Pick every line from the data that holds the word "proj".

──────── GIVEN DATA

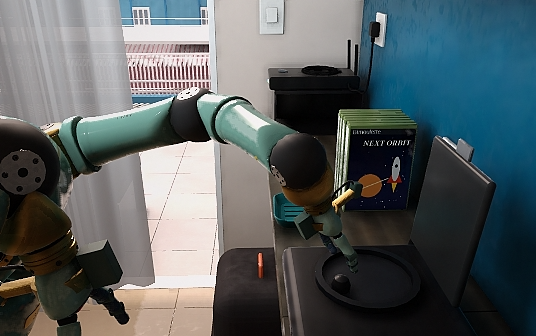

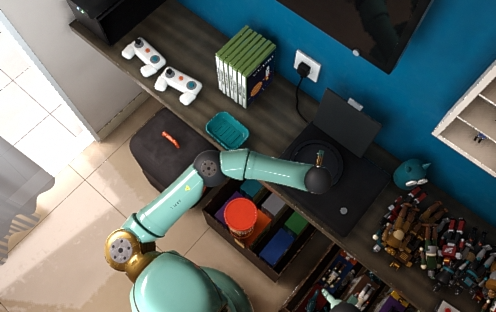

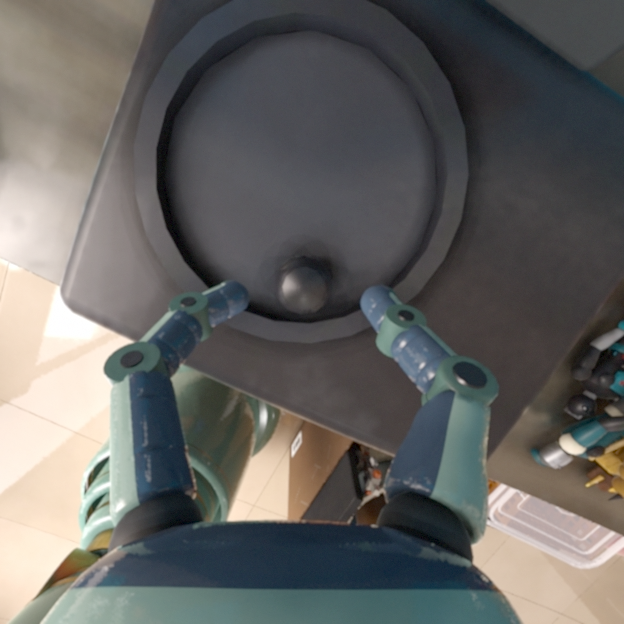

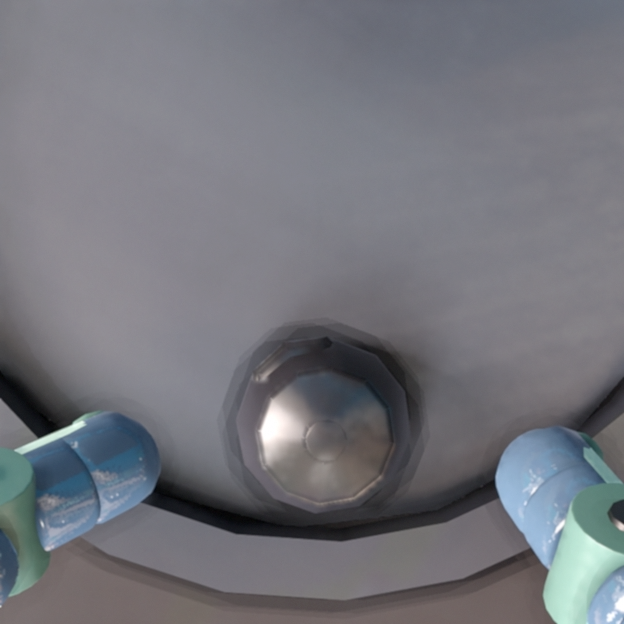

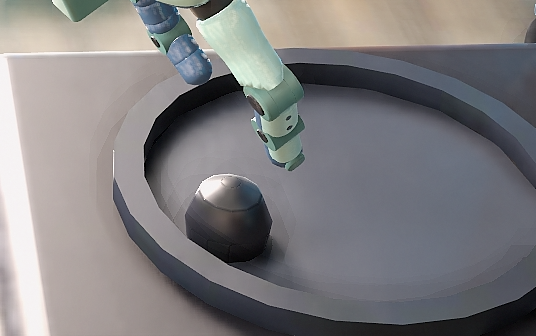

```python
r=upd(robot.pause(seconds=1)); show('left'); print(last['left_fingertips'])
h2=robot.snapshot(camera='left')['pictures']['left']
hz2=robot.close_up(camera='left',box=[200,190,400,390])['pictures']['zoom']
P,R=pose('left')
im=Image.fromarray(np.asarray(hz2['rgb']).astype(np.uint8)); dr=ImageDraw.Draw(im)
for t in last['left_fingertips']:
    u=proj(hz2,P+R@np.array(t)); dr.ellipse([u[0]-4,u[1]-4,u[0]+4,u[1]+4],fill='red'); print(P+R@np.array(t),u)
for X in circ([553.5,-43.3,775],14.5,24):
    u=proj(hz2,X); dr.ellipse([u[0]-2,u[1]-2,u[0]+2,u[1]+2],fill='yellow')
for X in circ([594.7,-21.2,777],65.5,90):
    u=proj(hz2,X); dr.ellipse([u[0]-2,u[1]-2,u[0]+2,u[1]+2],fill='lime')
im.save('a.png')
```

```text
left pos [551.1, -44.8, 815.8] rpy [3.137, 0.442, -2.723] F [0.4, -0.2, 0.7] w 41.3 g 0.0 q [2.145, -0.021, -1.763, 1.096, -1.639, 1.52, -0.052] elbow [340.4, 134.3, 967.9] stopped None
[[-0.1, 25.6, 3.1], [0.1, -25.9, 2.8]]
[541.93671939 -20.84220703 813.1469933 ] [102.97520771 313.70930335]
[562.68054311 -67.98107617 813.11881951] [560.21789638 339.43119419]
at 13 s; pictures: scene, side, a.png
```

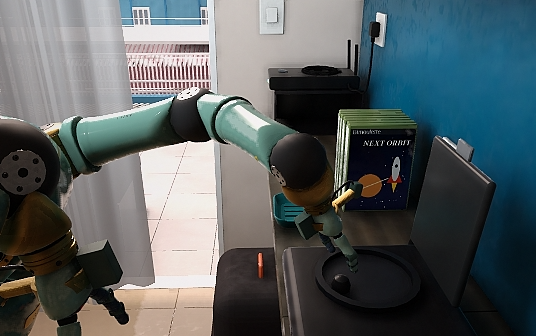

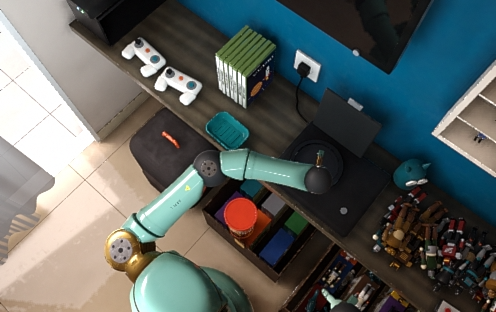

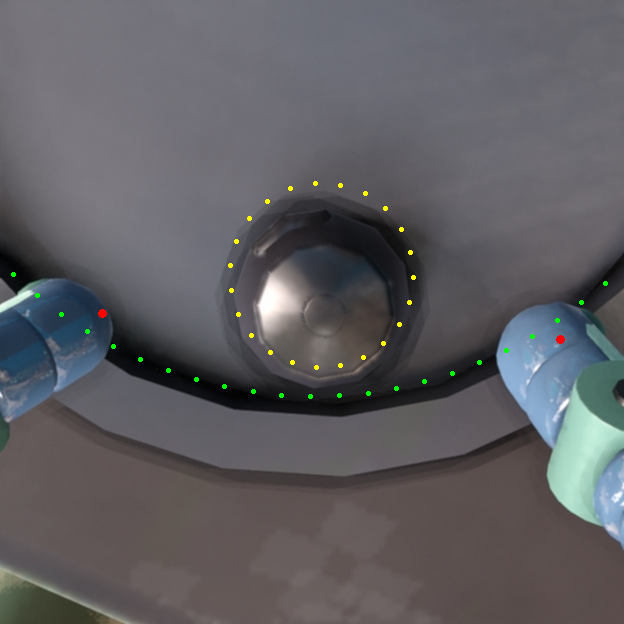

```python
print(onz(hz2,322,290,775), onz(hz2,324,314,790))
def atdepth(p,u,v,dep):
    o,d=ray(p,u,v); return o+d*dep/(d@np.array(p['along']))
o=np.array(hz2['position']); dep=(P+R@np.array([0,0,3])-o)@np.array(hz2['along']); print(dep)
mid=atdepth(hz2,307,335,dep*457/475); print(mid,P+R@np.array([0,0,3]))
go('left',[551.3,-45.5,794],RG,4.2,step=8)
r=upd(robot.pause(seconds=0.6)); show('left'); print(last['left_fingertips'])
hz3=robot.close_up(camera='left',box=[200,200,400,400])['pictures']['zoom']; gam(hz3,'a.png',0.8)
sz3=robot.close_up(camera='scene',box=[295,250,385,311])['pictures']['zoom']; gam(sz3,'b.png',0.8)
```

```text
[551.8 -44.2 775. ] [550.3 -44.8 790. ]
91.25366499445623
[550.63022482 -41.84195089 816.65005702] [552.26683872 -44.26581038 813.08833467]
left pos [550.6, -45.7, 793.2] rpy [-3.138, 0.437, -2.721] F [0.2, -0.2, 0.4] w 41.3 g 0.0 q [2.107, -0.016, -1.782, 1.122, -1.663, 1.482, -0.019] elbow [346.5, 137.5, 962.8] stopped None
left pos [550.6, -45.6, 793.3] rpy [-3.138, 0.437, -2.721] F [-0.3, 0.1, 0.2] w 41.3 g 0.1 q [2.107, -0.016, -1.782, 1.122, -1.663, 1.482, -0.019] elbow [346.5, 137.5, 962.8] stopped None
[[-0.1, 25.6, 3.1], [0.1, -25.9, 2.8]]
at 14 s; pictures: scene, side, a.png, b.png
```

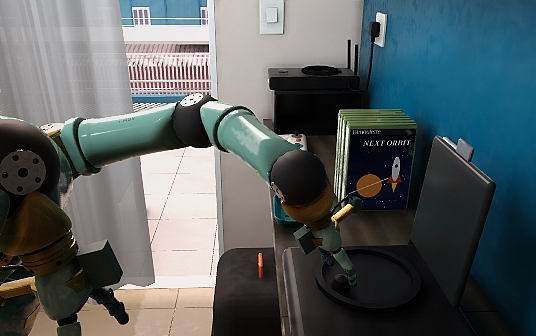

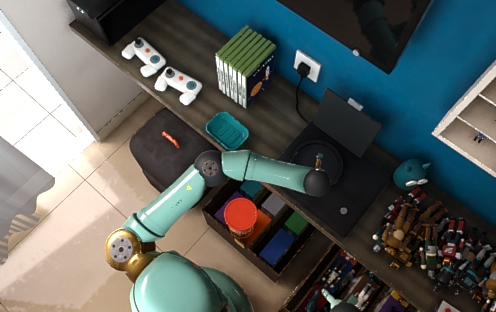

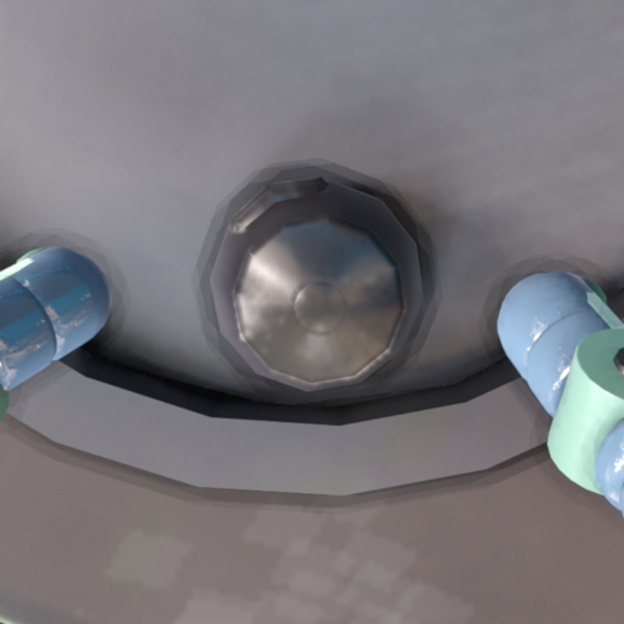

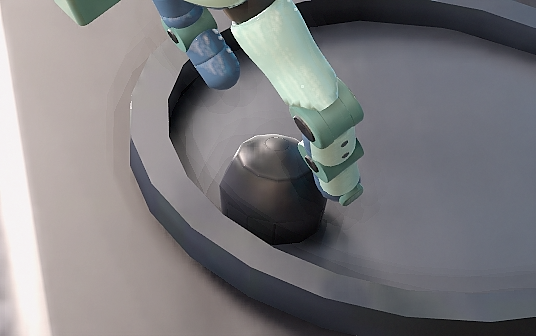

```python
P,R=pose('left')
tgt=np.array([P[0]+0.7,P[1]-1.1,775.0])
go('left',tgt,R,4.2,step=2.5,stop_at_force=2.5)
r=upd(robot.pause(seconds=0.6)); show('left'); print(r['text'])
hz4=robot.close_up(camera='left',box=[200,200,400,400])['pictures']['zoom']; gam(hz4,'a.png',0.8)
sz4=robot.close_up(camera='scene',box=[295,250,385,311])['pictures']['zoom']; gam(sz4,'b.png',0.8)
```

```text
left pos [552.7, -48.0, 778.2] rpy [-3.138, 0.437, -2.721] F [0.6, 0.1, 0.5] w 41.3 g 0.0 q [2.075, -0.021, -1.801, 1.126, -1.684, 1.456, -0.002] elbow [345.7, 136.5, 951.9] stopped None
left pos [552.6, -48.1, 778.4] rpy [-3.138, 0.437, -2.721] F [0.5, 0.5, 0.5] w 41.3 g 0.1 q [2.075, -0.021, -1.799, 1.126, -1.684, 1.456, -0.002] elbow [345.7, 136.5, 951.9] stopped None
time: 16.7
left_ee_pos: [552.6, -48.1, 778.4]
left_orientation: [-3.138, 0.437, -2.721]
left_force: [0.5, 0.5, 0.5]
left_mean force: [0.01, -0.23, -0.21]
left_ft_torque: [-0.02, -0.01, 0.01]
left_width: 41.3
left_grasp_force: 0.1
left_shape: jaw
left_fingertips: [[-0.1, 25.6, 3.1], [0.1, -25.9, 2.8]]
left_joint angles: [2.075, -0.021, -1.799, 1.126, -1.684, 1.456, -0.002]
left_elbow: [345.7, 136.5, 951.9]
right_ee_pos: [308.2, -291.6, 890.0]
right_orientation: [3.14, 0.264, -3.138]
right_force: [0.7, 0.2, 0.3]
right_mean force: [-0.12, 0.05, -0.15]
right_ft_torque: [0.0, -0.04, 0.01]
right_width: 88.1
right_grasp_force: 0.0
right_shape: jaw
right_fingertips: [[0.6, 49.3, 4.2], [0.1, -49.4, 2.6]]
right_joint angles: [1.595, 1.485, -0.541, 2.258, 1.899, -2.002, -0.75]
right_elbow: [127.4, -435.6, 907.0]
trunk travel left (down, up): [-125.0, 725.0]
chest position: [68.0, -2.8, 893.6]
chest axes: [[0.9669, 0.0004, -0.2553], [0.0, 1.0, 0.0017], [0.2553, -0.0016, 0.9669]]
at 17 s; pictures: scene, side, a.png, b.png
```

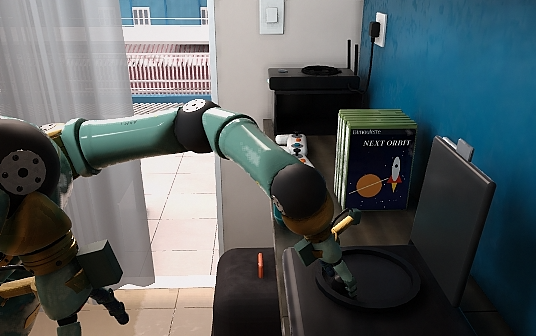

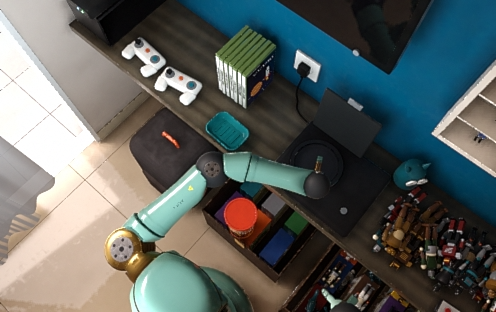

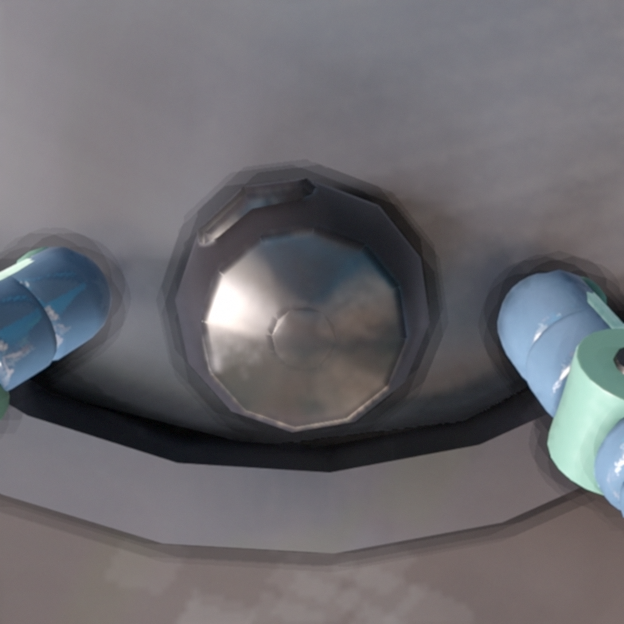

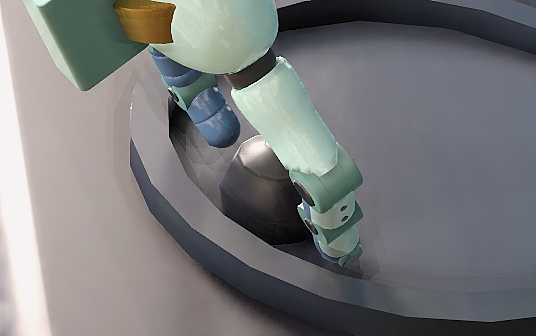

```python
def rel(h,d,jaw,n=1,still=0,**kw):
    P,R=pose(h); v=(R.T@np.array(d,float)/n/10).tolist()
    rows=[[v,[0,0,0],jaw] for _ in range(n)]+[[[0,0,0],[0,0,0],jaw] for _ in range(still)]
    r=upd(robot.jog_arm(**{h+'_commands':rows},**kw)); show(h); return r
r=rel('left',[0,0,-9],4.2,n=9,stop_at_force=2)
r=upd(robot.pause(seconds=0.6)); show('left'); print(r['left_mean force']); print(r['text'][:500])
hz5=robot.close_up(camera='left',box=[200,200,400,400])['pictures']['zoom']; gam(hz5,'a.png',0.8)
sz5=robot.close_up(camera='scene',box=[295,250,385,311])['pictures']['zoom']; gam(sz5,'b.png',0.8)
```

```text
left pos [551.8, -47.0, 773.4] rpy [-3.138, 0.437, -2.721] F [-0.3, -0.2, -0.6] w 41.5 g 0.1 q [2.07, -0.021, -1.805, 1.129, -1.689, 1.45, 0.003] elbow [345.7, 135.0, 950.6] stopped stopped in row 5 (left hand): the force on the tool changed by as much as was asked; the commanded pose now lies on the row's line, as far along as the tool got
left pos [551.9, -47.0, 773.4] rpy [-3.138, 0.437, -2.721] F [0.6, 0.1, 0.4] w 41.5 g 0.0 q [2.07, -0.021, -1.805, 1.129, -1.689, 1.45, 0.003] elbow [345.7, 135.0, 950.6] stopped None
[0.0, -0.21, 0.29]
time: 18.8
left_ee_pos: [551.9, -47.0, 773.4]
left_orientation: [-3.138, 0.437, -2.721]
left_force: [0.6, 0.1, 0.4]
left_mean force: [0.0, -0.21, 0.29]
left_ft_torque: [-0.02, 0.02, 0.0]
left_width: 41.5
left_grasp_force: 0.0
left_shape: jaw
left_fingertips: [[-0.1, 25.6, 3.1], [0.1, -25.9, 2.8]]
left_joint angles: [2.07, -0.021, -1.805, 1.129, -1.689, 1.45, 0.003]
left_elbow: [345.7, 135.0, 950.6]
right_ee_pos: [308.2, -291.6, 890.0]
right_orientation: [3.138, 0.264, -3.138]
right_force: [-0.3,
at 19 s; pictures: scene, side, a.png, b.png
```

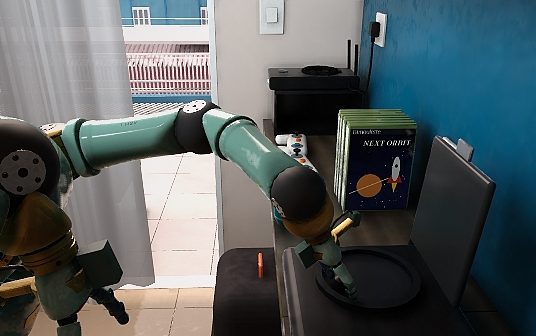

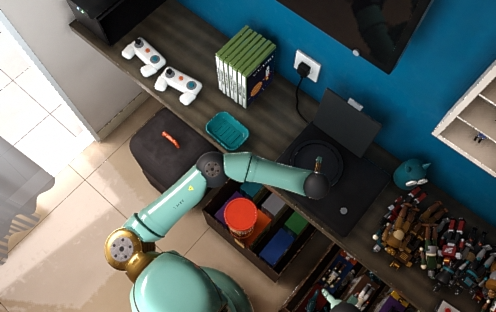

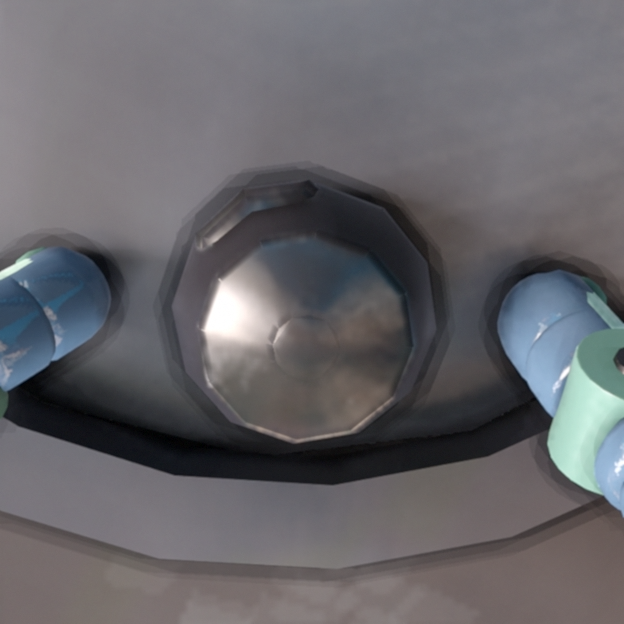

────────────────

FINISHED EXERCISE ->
    u=proj(hz2,P+R@np.array(t)); dr.ellipse([u[0]-4,u[1]-4,u[0]+4,u[1]+4],fill='red'); print(P+R@np.array(t),u)
    u=proj(hz2,X); dr.ellipse([u[0]-2,u[1]-2,u[0]+2,u[1]+2],fill='yellow')
    u=proj(hz2,X); dr.ellipse([u[0]-2,u[1]-2,u[0]+2,u[1]+2],fill='lime')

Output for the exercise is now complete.